The concept of a conjugate is vital when rationalizing denominators in expressions with square roots. The conjugate of a binomial expression like \( \sqrt{a} - \sqrt{b} \) involves changing the sign between the two terms. Therefore, the conjugate here is \( \sqrt{a} + \sqrt{b} \). Using conjugates, we aim to eliminate the square root from the denominator.

By multiplying the numerator and the denominator by the conjugate, we make use of special product identities, turning the denominator into a form that no longer contains a radical. This makes the expression much easier to handle, especially in further calculations or evaluations. Think of the conjugate as a tool that balances the expression without changing its value, because multiplying by a form of 1 (like \( \frac{\sqrt{a} + \sqrt{b}}{\sqrt{a} + \sqrt{b}} \)) does not affect the overall expression.

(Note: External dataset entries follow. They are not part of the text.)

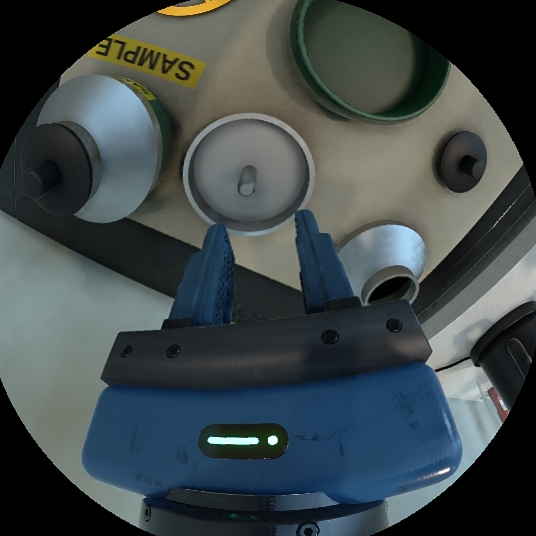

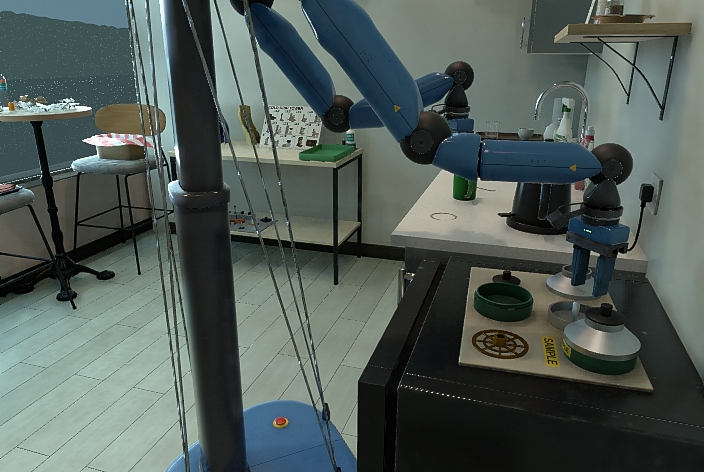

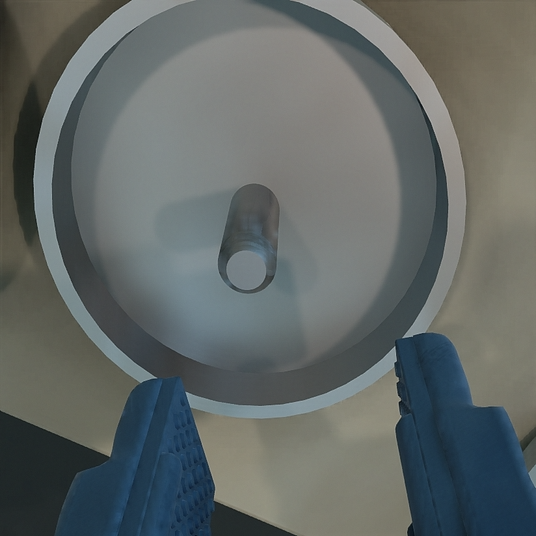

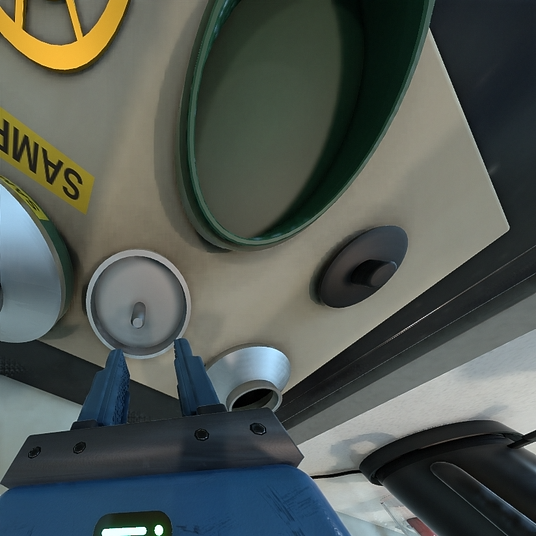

The difference of squares is a specific formula used commonly in algebra: \[(x + y)(x - y) = x^2 - y^2.\]This formula simplifies the product of two binomials that are conjugates (such as \( \sqrt{a} + \sqrt{b} \) and \( \sqrt{a} - \sqrt{b} \)).

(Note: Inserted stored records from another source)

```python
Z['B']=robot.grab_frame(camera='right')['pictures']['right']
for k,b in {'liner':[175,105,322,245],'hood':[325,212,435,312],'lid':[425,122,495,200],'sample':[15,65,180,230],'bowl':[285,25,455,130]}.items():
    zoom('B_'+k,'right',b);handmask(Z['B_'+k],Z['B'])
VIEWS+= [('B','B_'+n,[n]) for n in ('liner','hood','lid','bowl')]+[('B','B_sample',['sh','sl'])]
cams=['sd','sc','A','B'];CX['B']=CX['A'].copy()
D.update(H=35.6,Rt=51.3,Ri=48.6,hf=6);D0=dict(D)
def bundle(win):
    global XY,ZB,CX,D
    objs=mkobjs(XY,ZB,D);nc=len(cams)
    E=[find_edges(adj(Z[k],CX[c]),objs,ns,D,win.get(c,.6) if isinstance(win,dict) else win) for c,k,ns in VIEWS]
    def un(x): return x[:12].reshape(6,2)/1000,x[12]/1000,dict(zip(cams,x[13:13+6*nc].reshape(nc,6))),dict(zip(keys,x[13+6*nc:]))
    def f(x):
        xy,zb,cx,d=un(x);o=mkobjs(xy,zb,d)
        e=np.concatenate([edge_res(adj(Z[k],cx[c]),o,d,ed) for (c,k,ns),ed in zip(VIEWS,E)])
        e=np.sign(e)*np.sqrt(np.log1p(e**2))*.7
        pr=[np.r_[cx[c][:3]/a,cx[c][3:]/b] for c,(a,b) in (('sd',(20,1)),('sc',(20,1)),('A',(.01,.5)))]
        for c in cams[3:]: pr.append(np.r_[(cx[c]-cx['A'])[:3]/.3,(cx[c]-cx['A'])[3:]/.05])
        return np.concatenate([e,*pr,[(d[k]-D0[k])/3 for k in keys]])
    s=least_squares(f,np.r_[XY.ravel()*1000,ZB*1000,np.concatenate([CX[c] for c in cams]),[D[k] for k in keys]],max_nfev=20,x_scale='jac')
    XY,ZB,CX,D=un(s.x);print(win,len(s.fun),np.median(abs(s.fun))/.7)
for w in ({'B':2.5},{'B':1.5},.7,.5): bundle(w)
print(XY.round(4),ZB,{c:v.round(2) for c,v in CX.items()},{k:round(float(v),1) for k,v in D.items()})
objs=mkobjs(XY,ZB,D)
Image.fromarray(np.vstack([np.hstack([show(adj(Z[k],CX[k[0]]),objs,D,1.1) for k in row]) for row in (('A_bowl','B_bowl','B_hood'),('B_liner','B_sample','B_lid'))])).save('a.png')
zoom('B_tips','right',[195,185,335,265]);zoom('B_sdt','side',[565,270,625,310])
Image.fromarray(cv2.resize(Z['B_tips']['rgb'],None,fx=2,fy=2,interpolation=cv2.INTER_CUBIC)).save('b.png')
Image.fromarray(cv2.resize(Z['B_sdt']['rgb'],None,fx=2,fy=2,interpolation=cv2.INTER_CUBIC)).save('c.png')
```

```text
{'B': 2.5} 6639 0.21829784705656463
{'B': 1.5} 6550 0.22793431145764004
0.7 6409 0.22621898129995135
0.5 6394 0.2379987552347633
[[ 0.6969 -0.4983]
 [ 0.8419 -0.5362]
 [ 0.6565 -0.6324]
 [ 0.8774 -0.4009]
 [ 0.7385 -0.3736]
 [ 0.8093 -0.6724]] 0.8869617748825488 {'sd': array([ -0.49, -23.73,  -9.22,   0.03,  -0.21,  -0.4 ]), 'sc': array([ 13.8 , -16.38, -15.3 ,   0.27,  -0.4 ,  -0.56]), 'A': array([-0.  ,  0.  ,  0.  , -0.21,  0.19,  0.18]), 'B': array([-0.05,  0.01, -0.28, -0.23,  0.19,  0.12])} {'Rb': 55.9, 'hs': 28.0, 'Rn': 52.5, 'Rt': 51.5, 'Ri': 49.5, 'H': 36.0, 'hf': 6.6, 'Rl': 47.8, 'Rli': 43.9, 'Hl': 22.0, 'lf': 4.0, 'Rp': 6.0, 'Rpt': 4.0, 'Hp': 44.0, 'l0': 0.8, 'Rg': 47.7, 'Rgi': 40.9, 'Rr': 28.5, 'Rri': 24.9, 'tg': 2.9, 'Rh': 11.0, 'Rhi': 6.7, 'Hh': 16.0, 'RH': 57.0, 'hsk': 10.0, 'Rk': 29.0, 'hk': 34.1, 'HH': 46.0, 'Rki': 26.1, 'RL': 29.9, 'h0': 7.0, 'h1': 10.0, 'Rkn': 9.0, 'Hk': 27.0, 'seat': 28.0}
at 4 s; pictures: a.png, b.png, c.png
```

Applying this formula to \((\sqrt{a} - \sqrt{b})(\sqrt{a} + \sqrt{b})\), we get:

• \( (\sqrt{a})^2 - (\sqrt{b})^2 = a - b \)

This process of cancelling out the square root results in just the difference \(a - b\) in the denominator.

The beauty of the difference of squares is in its simplicity, allowing complex expressions with radicals to become straightforward and simplified.

Simplifying expressions involves several algebraic techniques to rewrite an expression in a reduced form. One common aspect is to eliminate radicals from denominators by rationalizing them. This is done by using conjugates and the difference of squares as seen in the earlier steps.

In the example \( \frac{\sqrt{a} + \sqrt{b}}{\sqrt{a} - \sqrt{b}} \), after multiplying by the conjugate and using the difference of squares, the expression becomes:

• Numerator: \( (\sqrt{a} + \sqrt{b})^2 = a + 2\sqrt{ab} + b \)
• Denominator: \( a - b \)

So, the final simplified form is:\[\frac{a + 2\sqrt{ab} + b}{a - b}.\]

Simplifying makes expressions more manageable and often prepares them for further use in equations or functions. It's important to remember each step retains the value of the expression, altering only its appearance for easy understanding and use.